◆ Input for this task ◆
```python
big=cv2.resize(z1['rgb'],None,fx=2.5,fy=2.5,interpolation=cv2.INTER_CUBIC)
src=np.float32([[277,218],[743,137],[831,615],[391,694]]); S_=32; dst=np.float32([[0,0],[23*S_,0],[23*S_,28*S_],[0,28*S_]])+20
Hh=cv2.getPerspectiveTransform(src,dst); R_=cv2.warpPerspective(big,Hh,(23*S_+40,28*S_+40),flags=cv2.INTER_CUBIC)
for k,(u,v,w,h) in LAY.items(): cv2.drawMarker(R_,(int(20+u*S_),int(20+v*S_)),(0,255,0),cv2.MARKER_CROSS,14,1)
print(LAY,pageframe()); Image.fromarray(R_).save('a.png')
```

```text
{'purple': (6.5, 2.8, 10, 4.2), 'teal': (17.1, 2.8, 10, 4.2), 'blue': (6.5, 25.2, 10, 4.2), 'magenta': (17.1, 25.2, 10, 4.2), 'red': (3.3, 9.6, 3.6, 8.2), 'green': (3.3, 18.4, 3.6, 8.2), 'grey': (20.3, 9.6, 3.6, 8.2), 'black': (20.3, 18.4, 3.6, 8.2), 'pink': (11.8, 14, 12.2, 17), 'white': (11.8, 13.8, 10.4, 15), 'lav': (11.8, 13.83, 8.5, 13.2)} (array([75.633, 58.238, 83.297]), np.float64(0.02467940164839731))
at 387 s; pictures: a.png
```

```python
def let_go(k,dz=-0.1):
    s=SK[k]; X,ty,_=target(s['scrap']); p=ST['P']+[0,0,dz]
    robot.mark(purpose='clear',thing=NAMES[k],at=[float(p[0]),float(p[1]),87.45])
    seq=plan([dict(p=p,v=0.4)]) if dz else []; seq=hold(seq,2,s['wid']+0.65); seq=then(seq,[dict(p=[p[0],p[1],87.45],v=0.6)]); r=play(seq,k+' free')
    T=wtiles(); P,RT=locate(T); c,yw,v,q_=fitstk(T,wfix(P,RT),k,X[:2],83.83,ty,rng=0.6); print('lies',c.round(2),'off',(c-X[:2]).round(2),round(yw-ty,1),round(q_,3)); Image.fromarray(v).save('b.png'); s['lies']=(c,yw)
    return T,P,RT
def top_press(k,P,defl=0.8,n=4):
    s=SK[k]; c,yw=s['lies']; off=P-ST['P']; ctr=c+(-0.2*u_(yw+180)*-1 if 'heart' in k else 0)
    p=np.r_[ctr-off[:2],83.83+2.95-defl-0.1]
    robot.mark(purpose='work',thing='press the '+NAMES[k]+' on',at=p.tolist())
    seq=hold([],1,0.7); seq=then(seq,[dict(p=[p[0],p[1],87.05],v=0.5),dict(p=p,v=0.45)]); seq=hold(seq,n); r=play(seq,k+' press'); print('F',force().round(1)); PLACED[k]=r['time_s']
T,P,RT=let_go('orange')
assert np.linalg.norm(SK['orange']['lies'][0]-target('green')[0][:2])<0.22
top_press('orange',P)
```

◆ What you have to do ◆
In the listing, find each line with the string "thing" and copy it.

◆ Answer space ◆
    robot.mark(purpose='clear',thing=NAMES[k],at=[float(p[0]),float(p[1]),87.45])
    robot.mark(purpose='work',thing='press the '+NAMES[k]+' on',at=p.tolist())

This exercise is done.